Feiten Alleen 120 de onderhoudstaken van de buitenkant van de schoolgebouwen worden overgeheveld. Alle andere taken blijven bij de gemeente. Er wordt waarschijnlijk 158,8 miljoen euro structureel uit het Gemeentefonds gehaald en toegevoegd aan de lumpsum. Dit bedrag zou technisch gezien toereikend moeten zijn om het onderhoud van schoolgebouwen op peil te houden en de bijbehorende personele inzet te bekostigen. Het bedrag dat nodig is voor het uitvoeren van buitenonderhoud, komt overeen met ca. 1,5% van de lumpsum. Binnenonderhoud is ongeveer twee keer zo duur als buitenonderhoud. Wel vergt buitenonderhoud doorgaans grotere investeringen ineens. Er komt een overgangsmaatregel op basis van de leeftijd van de gebouwen, een vangnet, en waarschijnlijk een waarborgfonds. Ruimte-OK kan u ondersteunen bij de nieuwe verantwoordelijkheden die de overheveling van het buitenonderhoud met zich mee brengt. Als schoolbestuurder wordt u niet verantwoordelijk voor het onderhoud van de gymzalen.
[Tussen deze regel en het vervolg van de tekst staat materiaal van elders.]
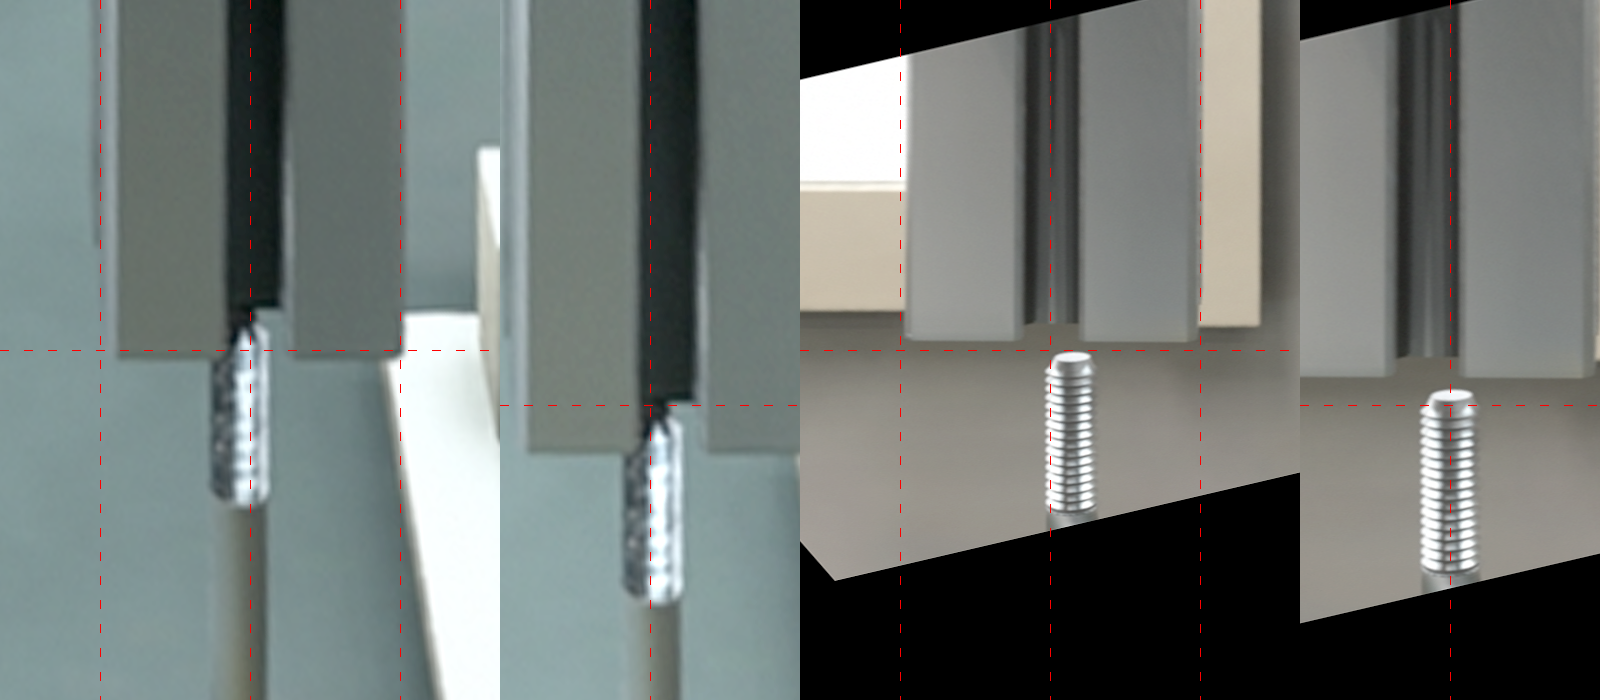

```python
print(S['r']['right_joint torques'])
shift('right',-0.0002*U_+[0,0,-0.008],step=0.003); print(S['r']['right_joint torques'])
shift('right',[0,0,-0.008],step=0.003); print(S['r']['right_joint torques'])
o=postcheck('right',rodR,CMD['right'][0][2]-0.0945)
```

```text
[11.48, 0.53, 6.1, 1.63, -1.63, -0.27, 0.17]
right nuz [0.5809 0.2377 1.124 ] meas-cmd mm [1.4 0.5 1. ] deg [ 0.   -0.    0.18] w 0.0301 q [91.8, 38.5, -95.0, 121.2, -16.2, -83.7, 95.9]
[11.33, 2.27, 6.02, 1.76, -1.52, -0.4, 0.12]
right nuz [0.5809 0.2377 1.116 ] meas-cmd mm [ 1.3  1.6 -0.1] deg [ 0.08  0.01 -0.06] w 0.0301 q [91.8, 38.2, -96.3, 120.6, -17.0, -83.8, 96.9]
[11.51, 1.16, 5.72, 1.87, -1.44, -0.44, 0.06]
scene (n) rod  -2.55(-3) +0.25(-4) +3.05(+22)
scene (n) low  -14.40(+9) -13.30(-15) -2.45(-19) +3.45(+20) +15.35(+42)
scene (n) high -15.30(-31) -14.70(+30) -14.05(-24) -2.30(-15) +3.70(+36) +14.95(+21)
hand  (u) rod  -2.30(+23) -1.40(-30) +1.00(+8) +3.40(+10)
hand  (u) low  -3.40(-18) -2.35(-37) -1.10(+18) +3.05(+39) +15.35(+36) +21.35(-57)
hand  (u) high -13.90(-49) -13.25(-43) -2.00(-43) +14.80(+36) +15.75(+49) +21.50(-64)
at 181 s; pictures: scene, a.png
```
De PO-Raad stuurt aan op de belangrijkste randvoorwaarden die schoolbesturen aan de overheveling buitenonderhoud hebben gesteld: een overgangsregeling op basis van de leeftijd van de gebouwen, een waarborgfonds, een vangnet voor besturen die financieel in de problemen komen en ondersteuning in de vorm van Ruimte-OK. Een schoolbestuur heeft aan de overheveling geen extra uitvoeringslast, het takenpakket blijft hetzelfde, maar het aanvraagtraject bij de gemeente verdwijnt.